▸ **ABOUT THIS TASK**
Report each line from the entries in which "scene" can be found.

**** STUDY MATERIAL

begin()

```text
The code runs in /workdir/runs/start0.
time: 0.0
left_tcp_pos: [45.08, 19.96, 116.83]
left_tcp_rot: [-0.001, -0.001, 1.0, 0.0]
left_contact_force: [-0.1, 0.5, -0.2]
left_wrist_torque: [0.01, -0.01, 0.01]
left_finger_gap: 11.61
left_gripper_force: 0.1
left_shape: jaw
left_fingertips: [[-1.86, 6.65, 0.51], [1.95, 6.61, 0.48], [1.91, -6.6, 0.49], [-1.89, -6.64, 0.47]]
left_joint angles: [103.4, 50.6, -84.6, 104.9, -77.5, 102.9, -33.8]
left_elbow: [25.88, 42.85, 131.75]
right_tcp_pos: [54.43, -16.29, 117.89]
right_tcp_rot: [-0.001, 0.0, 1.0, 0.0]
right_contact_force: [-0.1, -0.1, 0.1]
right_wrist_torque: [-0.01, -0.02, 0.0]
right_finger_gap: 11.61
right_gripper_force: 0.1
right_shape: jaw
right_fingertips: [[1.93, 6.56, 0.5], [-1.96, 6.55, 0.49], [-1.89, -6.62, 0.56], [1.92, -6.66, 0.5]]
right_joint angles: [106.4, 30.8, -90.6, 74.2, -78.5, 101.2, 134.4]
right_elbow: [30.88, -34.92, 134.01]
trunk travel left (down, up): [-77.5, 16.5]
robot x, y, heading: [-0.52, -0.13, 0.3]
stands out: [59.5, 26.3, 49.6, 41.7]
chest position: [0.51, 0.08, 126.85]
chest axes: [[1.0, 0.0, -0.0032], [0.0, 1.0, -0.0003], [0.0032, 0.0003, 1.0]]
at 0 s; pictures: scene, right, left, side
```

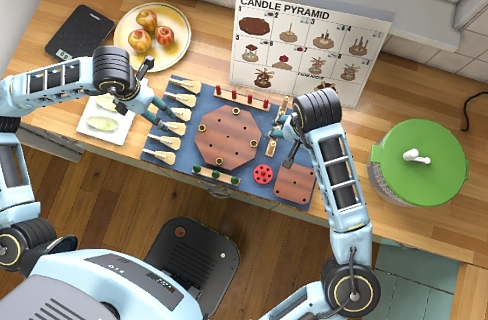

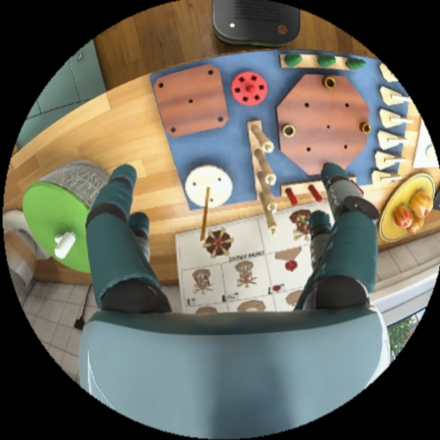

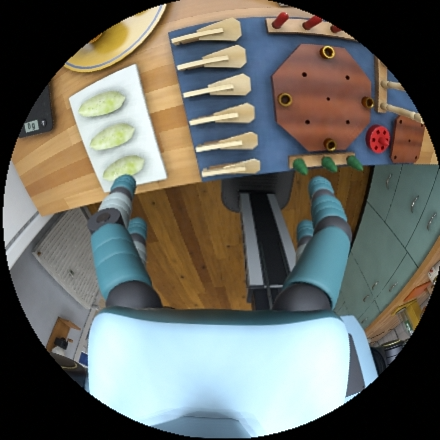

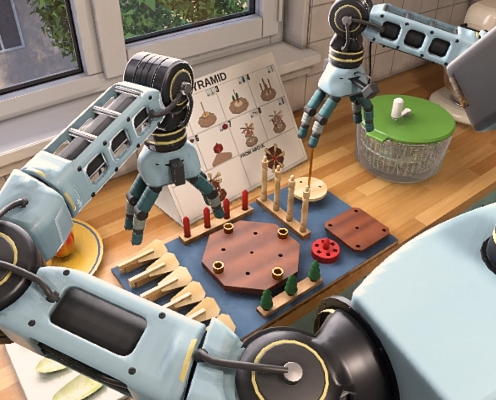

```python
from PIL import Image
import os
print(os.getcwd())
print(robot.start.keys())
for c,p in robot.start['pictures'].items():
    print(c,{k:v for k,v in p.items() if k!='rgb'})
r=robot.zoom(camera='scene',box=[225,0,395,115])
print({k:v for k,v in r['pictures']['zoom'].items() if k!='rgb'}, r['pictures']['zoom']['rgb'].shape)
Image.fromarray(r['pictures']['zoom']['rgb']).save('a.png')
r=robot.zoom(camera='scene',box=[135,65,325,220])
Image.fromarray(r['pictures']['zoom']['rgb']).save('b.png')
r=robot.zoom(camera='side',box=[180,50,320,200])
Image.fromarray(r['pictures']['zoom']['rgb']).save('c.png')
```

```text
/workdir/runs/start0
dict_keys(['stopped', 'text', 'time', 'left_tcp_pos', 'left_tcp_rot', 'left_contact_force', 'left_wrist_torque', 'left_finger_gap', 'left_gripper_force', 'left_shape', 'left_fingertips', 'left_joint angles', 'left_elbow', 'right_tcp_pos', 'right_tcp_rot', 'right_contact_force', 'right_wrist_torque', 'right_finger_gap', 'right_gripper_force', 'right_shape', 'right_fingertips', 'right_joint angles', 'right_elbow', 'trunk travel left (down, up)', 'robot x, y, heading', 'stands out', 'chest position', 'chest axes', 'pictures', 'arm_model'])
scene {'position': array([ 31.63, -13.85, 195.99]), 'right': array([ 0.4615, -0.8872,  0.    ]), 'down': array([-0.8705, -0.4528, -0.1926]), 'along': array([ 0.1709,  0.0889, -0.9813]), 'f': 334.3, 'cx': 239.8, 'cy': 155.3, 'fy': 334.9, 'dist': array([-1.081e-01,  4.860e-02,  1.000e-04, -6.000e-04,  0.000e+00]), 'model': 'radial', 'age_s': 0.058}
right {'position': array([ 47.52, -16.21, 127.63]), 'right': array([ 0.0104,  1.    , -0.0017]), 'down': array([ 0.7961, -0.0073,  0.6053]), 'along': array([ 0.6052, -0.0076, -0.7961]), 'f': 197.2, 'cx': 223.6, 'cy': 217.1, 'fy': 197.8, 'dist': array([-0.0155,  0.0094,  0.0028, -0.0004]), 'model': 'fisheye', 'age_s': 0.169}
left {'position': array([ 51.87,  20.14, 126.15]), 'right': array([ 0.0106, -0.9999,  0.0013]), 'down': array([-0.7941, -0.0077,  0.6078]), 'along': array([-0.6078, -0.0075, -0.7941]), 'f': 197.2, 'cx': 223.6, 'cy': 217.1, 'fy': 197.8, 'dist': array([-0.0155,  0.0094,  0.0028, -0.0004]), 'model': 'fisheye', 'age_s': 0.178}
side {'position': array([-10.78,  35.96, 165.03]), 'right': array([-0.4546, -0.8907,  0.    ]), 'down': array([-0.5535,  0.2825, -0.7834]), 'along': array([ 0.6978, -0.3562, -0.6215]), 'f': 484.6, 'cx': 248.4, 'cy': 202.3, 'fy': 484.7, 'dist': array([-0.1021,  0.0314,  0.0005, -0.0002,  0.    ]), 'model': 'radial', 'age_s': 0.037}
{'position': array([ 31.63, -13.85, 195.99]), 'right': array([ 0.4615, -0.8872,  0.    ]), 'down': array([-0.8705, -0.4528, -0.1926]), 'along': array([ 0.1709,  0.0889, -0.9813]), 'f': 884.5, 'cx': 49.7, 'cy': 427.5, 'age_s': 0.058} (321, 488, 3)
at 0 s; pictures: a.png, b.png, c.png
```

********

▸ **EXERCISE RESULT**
at 0 s; pictures: scene, right, left, side
r=robot.zoom(camera='scene',box=[225,0,395,115])
r=robot.zoom(camera='scene',box=[135,65,325,220])
scene {'position': array([ 31.63, -13.85, 195.99]), 'right': array([ 0.4615, -0.8872,  0.    ]), 'down': array([-0.8705, -0.4528, -0.1926]), 'along': array([ 0.1709,  0.0889, -0.9813]), 'f': 334.3, 'cx': 239.8, 'cy': 155.3, 'fy': 334.9, 'dist': array([-1.081e-01,  4.860e-02,  1.000e-04, -6.000e-04,  0.000e+00]), 'model': 'radial', 'age_s': 0.058}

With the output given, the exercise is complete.